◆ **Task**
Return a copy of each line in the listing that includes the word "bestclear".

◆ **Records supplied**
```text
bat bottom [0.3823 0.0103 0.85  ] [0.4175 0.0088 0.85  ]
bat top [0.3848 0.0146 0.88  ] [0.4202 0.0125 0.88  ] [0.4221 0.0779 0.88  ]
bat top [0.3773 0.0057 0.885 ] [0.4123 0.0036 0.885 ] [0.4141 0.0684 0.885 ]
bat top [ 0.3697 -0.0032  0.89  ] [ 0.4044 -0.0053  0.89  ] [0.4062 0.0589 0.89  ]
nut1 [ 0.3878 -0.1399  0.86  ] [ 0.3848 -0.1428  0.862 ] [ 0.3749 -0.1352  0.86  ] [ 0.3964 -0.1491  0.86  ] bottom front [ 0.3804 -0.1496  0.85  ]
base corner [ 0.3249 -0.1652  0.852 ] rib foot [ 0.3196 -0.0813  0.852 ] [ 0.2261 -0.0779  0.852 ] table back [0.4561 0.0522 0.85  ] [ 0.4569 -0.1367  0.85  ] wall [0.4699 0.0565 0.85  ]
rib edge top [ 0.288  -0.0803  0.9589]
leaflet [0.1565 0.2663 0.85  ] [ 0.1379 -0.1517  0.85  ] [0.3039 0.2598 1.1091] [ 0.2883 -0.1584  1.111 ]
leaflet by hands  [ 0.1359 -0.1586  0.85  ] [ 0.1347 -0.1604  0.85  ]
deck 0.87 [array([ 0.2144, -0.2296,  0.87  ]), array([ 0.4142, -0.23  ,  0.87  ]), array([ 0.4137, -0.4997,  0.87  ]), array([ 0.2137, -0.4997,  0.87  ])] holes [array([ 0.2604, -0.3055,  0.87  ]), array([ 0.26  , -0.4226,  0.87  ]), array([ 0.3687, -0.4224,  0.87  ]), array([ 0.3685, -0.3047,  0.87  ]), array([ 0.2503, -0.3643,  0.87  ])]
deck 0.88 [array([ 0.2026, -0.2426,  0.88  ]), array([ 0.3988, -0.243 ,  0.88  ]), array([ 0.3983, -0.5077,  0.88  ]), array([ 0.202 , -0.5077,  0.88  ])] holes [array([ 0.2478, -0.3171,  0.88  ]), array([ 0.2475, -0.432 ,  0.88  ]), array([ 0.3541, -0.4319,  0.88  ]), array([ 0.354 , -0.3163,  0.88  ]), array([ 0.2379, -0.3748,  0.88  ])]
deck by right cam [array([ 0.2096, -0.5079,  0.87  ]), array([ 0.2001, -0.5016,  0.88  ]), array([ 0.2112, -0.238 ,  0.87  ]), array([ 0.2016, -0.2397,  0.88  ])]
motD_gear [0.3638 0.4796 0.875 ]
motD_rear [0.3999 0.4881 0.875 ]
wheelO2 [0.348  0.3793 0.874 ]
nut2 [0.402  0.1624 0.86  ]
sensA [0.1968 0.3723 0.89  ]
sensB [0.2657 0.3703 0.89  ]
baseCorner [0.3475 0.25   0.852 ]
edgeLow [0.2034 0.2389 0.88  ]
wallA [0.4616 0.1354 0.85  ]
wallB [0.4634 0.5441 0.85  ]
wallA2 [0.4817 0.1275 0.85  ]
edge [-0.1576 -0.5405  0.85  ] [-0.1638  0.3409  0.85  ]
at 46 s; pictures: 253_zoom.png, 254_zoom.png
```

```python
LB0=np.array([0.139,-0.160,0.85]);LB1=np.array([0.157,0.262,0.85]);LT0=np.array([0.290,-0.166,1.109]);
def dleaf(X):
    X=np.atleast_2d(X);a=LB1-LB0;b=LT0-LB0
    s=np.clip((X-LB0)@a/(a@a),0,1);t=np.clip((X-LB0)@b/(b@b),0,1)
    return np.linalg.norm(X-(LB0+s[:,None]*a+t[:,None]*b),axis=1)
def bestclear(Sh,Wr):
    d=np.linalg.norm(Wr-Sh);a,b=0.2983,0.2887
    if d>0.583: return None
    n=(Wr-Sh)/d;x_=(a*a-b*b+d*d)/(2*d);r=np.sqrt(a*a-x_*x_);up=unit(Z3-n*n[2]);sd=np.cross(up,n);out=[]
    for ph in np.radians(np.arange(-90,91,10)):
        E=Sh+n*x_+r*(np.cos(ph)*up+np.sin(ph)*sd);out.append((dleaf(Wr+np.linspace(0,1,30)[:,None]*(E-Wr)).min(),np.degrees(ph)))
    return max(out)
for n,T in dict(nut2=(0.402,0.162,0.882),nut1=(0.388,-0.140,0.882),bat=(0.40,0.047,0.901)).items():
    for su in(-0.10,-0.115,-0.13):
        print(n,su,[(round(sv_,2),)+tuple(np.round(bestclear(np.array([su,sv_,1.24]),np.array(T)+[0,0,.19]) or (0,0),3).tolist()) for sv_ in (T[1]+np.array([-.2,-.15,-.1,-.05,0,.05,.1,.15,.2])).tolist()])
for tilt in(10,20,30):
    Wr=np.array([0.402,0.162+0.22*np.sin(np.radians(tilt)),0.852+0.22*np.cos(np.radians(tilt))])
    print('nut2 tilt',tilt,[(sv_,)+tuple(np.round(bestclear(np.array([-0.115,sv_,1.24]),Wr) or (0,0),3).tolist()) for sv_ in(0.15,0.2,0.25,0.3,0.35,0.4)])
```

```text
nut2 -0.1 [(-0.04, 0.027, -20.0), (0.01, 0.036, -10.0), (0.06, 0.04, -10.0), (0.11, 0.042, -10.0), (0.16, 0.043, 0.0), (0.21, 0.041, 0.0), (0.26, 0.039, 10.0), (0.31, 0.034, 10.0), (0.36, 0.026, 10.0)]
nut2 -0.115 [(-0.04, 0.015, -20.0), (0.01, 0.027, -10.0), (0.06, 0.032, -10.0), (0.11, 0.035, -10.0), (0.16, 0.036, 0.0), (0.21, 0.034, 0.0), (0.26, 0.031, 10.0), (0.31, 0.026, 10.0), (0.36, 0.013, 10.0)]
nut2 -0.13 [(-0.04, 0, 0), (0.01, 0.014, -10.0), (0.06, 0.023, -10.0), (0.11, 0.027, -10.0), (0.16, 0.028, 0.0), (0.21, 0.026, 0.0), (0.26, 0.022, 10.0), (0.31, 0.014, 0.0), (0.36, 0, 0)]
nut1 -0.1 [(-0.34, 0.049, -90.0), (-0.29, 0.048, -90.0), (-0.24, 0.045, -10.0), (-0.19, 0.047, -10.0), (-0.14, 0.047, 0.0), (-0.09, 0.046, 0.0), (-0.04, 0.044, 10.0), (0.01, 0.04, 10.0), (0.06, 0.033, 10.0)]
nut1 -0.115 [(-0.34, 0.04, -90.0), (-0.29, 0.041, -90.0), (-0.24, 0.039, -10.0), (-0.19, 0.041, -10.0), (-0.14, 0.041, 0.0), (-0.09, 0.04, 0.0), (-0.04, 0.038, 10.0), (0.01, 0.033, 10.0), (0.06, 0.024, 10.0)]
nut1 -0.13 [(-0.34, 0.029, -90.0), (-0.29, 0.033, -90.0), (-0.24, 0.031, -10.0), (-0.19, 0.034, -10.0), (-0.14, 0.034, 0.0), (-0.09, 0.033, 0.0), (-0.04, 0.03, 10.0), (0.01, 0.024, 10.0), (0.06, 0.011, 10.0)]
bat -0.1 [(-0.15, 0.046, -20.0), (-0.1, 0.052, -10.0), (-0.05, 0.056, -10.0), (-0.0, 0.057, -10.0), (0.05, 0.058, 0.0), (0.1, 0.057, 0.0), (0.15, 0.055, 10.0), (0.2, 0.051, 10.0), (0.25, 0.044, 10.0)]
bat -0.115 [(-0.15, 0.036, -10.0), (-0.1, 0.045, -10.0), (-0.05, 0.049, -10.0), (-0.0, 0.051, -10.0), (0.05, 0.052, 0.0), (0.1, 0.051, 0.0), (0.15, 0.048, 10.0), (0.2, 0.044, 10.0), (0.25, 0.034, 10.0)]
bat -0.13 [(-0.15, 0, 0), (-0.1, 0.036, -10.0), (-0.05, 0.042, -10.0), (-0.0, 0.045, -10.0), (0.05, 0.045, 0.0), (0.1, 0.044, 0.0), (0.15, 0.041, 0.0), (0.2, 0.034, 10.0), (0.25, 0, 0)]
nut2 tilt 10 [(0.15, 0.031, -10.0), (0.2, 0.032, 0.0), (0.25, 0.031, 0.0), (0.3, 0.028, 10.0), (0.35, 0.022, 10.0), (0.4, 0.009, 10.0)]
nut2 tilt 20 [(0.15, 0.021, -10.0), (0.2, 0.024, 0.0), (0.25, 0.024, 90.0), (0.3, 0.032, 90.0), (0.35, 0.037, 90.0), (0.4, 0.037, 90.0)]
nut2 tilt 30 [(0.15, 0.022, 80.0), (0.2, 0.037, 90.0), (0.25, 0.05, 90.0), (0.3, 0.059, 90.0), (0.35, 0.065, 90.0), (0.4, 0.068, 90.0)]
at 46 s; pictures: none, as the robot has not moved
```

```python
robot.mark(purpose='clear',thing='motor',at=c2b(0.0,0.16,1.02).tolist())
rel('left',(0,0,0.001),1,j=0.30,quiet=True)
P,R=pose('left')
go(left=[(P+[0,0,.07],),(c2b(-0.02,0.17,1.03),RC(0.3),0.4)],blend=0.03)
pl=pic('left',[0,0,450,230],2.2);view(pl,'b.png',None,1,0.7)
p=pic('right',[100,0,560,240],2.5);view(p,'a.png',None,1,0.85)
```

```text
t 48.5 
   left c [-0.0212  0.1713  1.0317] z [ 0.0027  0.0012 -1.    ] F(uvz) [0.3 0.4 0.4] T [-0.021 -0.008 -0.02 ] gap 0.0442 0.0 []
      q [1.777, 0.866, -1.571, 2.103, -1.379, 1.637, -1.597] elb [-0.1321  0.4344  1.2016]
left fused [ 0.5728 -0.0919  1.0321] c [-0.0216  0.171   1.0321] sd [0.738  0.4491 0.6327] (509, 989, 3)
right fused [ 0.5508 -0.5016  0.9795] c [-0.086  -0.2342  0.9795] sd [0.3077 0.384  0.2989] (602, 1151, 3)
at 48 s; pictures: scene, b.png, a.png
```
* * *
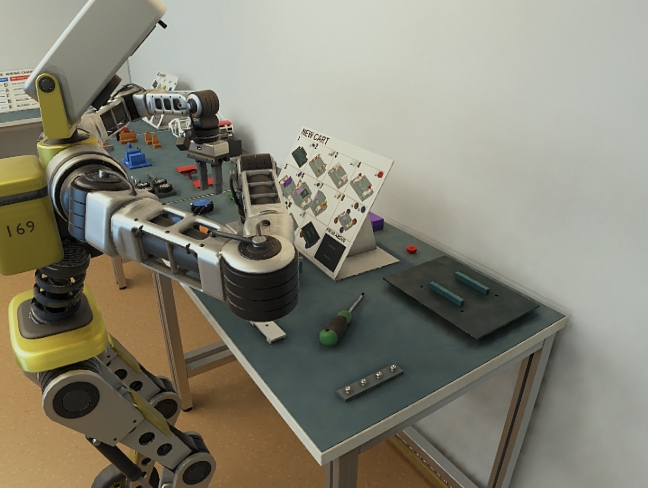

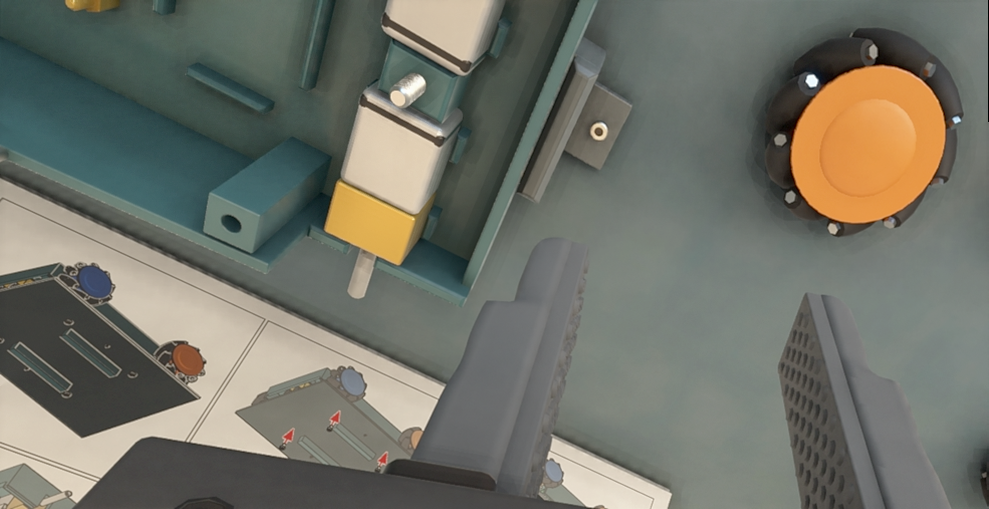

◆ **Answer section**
def bestclear(Sh,Wr):
        print(n,su,[(round(sv_,2),)+tuple(np.round(bestclear(np.array([su,sv_,1.24]),np.array(T)+[0,0,.19]) or (0,0),3).tolist()) for sv_ in (T[1]+np.array([-.2,-.15,-.1,-.05,0,.05,.1,.15,.2])).tolist()])
    print('nut2 tilt',tilt,[(sv_,)+tuple(np.round(bestclear(np.array([-0.115,sv_,1.24]),Wr) or (0,0),3).tolist()) for sv_ in(0.15,0.2,0.25,0.3,0.35,0.4)])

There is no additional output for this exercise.